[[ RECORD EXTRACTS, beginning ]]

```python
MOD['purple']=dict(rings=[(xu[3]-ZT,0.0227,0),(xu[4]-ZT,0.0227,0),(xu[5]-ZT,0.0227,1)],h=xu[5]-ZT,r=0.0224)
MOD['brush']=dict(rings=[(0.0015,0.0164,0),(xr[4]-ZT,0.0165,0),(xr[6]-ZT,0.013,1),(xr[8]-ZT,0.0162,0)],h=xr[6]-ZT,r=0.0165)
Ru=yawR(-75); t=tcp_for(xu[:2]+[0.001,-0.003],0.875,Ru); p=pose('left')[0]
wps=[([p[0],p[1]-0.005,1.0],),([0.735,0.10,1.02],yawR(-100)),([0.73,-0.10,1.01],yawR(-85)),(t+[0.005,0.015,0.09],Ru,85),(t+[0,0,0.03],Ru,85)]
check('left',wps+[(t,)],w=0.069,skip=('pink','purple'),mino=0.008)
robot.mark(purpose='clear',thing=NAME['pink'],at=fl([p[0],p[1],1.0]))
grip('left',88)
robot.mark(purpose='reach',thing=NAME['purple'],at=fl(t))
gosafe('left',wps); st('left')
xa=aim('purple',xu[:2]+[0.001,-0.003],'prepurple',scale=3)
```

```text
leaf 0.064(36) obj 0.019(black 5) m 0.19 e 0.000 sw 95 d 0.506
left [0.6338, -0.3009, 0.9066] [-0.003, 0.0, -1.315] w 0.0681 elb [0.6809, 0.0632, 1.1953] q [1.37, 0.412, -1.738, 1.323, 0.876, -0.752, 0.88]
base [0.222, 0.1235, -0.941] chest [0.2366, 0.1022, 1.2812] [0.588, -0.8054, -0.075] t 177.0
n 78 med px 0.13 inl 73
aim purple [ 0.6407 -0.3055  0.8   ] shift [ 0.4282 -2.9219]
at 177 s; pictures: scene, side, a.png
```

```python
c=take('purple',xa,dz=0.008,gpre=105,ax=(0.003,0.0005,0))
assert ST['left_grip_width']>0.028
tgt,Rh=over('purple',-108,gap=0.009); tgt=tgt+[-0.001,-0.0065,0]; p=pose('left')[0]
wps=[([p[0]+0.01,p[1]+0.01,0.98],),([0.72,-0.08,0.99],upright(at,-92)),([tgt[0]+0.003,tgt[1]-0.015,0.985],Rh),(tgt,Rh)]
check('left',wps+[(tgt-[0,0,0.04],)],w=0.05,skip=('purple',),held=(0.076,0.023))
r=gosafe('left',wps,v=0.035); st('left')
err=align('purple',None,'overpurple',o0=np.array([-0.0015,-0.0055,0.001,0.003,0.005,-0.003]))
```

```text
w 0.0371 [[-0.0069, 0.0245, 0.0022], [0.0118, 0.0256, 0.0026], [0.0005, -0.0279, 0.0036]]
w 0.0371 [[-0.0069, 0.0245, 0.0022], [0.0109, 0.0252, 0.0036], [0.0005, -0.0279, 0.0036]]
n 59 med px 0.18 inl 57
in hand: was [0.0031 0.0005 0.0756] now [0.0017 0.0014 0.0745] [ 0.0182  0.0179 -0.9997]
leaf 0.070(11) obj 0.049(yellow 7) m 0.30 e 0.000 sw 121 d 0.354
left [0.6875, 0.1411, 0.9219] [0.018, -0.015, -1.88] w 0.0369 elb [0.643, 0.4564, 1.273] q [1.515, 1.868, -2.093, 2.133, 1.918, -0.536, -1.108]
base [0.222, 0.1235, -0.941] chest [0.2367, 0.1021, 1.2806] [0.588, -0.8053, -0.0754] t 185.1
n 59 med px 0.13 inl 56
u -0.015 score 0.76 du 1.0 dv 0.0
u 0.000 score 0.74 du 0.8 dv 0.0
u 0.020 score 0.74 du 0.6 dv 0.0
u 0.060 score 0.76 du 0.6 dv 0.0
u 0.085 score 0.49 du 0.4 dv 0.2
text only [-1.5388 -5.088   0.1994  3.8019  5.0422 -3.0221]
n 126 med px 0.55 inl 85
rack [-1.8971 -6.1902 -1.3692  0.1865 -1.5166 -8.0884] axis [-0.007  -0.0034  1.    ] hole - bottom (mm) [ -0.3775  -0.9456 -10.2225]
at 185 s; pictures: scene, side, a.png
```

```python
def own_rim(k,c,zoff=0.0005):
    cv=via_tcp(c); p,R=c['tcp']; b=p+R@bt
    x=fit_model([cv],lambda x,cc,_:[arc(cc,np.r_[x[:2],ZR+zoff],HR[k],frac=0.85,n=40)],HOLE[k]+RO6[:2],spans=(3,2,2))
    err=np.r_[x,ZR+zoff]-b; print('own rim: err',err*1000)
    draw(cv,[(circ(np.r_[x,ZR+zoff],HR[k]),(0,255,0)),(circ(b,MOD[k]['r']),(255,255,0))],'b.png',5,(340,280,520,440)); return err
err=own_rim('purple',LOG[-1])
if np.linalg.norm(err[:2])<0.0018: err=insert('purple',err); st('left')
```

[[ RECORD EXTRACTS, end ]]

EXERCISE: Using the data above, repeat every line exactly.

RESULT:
```python
MOD['purple']=dict(rings=[(xu[3]-ZT,0.0227,0),(xu[4]-ZT,0.0227,0),(xu[5]-ZT,0.0227,1)],h=xu[5]-ZT,r=0.0224)
MOD['brush']=dict(rings=[(0.0015,0.0164,0),(xr[4]-ZT,0.0165,0),(xr[6]-ZT,0.013,1),(xr[8]-ZT,0.0162,0)],h=xr[6]-ZT,r=0.0165)
Ru=yawR(-75); t=tcp_for(xu[:2]+[0.001,-0.003],0.875,Ru); p=pose('left')[0]
wps=[([p[0],p[1]-0.005,1.0],),([0.735,0.10,1.02],yawR(-100)),([0.73,-0.10,1.01],yawR(-85)),(t+[0.005,0.015,0.09],Ru,85),(t+[0,0,0.03],Ru,85)]
check('left',wps+[(t,)],w=0.069,skip=('pink','purple'),mino=0.008)
robot.mark(purpose='clear',thing=NAME['pink'],at=fl([p[0],p[1],1.0]))
grip('left',88)
robot.mark(purpose='reach',thing=NAME['purple'],at=fl(t))
gosafe('left',wps); st('left')
xa=aim('purple',xu[:2]+[0.001,-0.003],'prepurple',scale=3)
```

```text
leaf 0.064(36) obj 0.019(black 5) m 0.19 e 0.000 sw 95 d 0.506
left [0.6338, -0.3009, 0.9066] [-0.003, 0.0, -1.315] w 0.0681 elb [0.6809, 0.0632, 1.1953] q [1.37, 0.412, -1.738, 1.323, 0.876, -0.752, 0.88]
base [0.222, 0.1235, -0.941] chest [0.2366, 0.1022, 1.2812] [0.588, -0.8054, -0.075] t 177.0
n 78 med px 0.13 inl 73
aim purple [ 0.6407 -0.3055  0.8   ] shift [ 0.4282 -2.9219]
at 177 s; pictures: scene, side, a.png
```

```python
c=take('purple',xa,dz=0.008,gpre=105,ax=(0.003,0.0005,0))
assert ST['left_grip_width']>0.028
tgt,Rh=over('purple',-108,gap=0.009); tgt=tgt+[-0.001,-0.0065,0]; p=pose('left')[0]
wps=[([p[0]+0.01,p[1]+0.01,0.98],),([0.72,-0.08,0.99],upright(at,-92)),([tgt[0]+0.003,tgt[1]-0.015,0.985],Rh),(tgt,Rh)]
check('left',wps+[(tgt-[0,0,0.04],)],w=0.05,skip=('purple',),held=(0.076,0.023))
r=gosafe('left',wps,v=0.035); st('left')
err=align('purple',None,'overpurple',o0=np.array([-0.0015,-0.0055,0.001,0.003,0.005,-0.003]))
```

```text
w 0.0371 [[-0.0069, 0.0245, 0.0022], [0.0118, 0.0256, 0.0026], [0.0005, -0.0279, 0.0036]]
w 0.0371 [[-0.0069, 0.0245, 0.0022], [0.0109, 0.0252, 0.0036], [0.0005, -0.0279, 0.0036]]
n 59 med px 0.18 inl 57
in hand: was [0.0031 0.0005 0.0756] now [0.0017 0.0014 0.0745] [ 0.0182  0.0179 -0.9997]
leaf 0.070(11) obj 0.049(yellow 7) m 0.30 e 0.000 sw 121 d 0.354
left [0.6875, 0.1411, 0.9219] [0.018, -0.015, -1.88] w 0.0369 elb [0.643, 0.4564, 1.273] q [1.515, 1.868, -2.093, 2.133, 1.918, -0.536, -1.108]
base [0.222, 0.1235, -0.941] chest [0.2367, 0.1021, 1.2806] [0.588, -0.8053, -0.0754] t 185.1
n 59 med px 0.13 inl 56
u -0.015 score 0.76 du 1.0 dv 0.0
u 0.000 score 0.74 du 0.8 dv 0.0
u 0.020 score 0.74 du 0.6 dv 0.0
u 0.060 score 0.76 du 0.6 dv 0.0
u 0.085 score 0.49 du 0.4 dv 0.2
text only [-1.5388 -5.088   0.1994  3.8019  5.0422 -3.0221]
n 126 med px 0.55 inl 85
rack [-1.8971 -6.1902 -1.3692  0.1865 -1.5166 -8.0884] axis [-0.007  -0.0034  1.    ] hole - bottom (mm) [ -0.3775  -0.9456 -10.2225]
at 185 s; pictures: scene, side, a.png
```

```python
def own_rim(k,c,zoff=0.0005):
    cv=via_tcp(c); p,R=c['tcp']; b=p+R@bt
    x=fit_model([cv],lambda x,cc,_:[arc(cc,np.r_[x[:2],ZR+zoff],HR[k],frac=0.85,n=40)],HOLE[k]+RO6[:2],spans=(3,2,2))
    err=np.r_[x,ZR+zoff]-b; print('own rim: err',err*1000)
    draw(cv,[(circ(np.r_[x,ZR+zoff],HR[k]),(0,255,0)),(circ(b,MOD[k]['r']),(255,255,0))],'b.png',5,(340,280,520,440)); return err
err=own_rim('purple',LOG[-1])
if np.linalg.norm(err[:2])<0.0018: err=insert('purple',err); st('left')
```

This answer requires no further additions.